COVID-19 can lead to chronic health issues that last months or years after a person’s initial infection, and lingering complications that have upended formerly healthy people’s day-to-day lives could have broader implications for Canada’s workforce, new research and economic data suggest.

Data gaps persist when it comes to the full scope of post-COVID chronic illness in Canada’s labour force, but some researchers say ripples in the labour market could be significant, and should be kept in mind by economic policymakers who are trying to make sense of Canada’s pandemic-era employment data.


A federal task force led by Canada’s chief science advisor on the post-COVID condition in Canada published a report this month that called long COVID the “long tail” of the pandemic, and said socio-economic implications of the post-COVID condition could be “far-reaching.”

Millions of Canadians have been infected with COVID-19 over the last three years, and the federal report estimated that about 1.4 million people are living with long-term symptoms – though that number may be an undercount, as many people may not have had a diagnosis for their initial infection or long COVID symptoms.

Women are considered more at-risk than men of developing long COVID, the report said.
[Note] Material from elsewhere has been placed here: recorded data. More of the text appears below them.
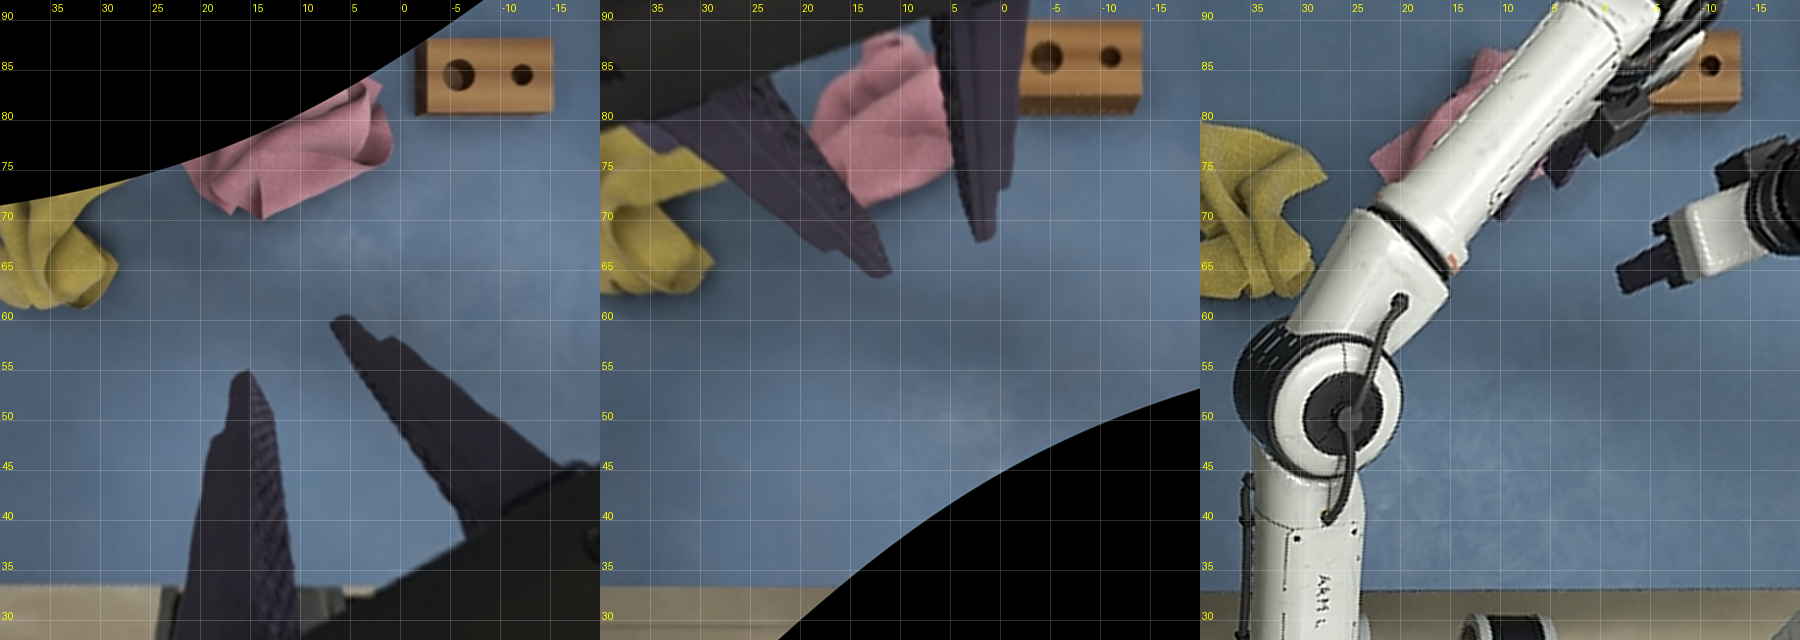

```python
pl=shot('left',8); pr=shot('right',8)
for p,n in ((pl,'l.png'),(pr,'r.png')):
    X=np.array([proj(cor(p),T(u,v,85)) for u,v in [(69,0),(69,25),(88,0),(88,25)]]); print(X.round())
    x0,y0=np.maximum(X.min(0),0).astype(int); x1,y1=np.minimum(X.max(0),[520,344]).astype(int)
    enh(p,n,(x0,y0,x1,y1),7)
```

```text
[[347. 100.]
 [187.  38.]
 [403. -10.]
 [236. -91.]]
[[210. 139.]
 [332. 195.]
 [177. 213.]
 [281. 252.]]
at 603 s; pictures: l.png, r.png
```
Working-age adults make up the majority of people suffering from the condition, and returning to work too soon after being sick can complicate their recovery.

The task force’s report said return-to-work arrangements for people with long COVID should be flexible and adapt to the “non-linear recovery” for people with lasting physical and cognitive difficulties.
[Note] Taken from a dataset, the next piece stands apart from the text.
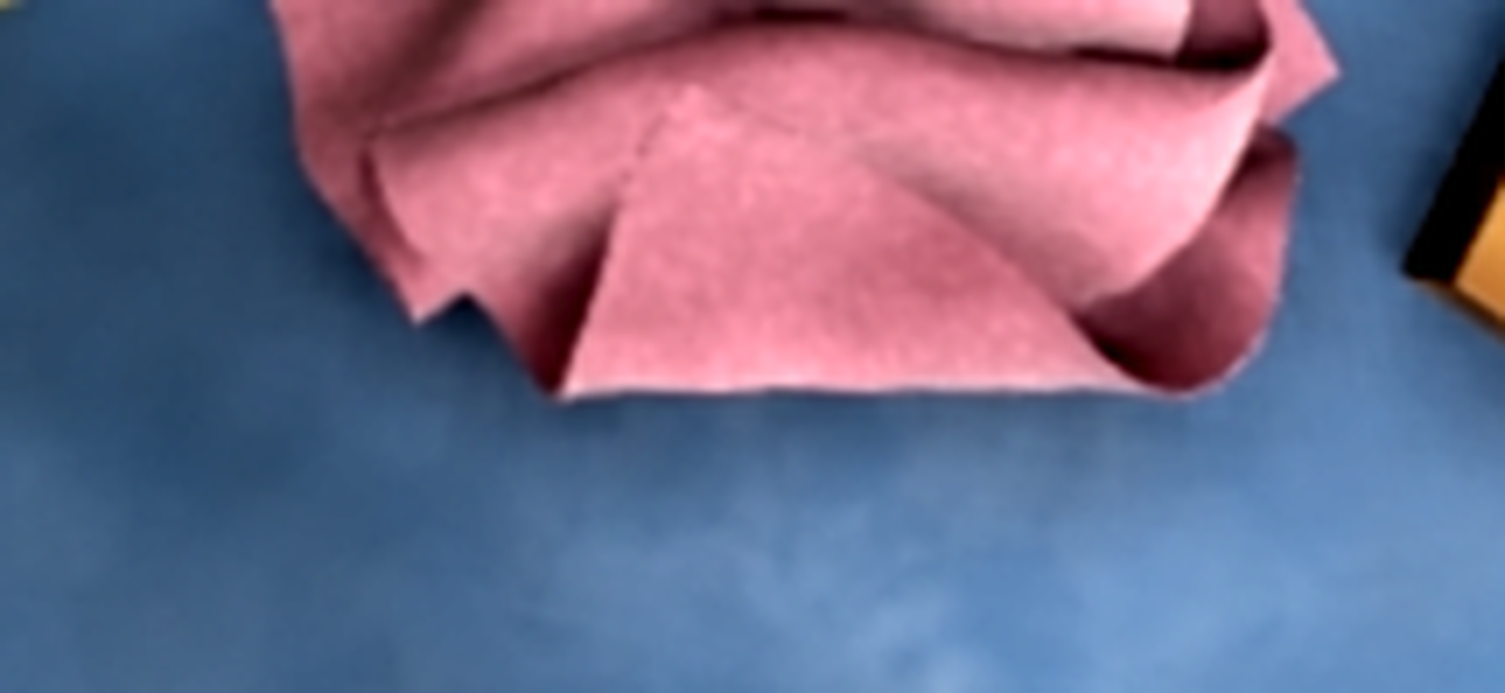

It also called for coordination between employers and insurance providers to accommodate people’s recoveries from long COVID

A spokesperson for the Canadian Life and Health Insurance Association said it’s had frequent discussions with members about long COVID, but the industry has reported “minimal impact” to disability claims from the condition.  That’s because some people may be working through their illness, and different primary disabling conditions are used on physician forms, so “there is not a record of it being a ‘long COVID’ claim.”


Data on long COVID in Canada’s labour market is “sparse,” the federal report said, but it contended the illness’ effects could be “profound” based on numbers reported elsewhere in the world.
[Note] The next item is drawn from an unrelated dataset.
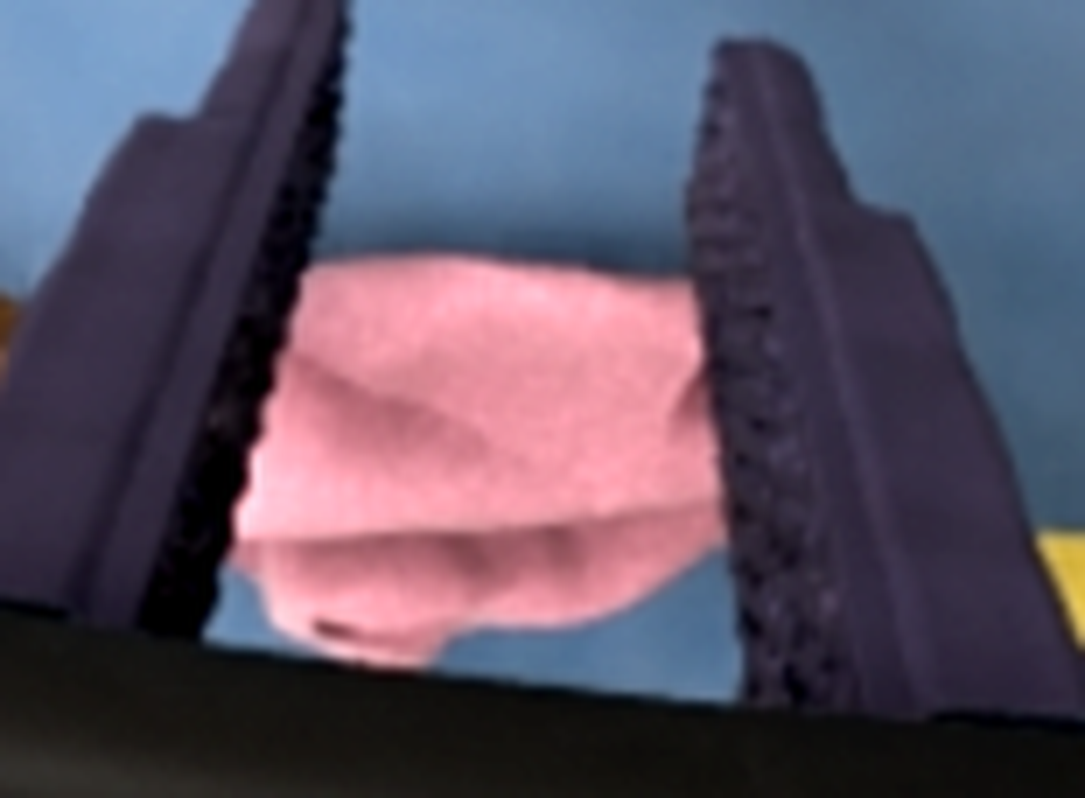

Some economists have picked up on clues in Canada’s existing labour data that suggest long COVID could be keeping more people out of the workforce.

CIBC economists published a report in January that looked at evidence of a “sicker workforce” in Canada than the one that existed in 2019. They argued that Canada’s low unemployment rate is partly due to employers hiring more people to remain productive because more employees have been off sick.

Andrew Grantham, one of the economists behind the report, said the worker illness picture has started to improve since the fourth quarter of last year, though working hours lost to illness or family issues are still higher than pre-pandemic levels.

He highlighted other noteworthy figures from Statistics Canada’s monthly Labour Force Survey that could be attributed in part to chronic illness related to COVID-19.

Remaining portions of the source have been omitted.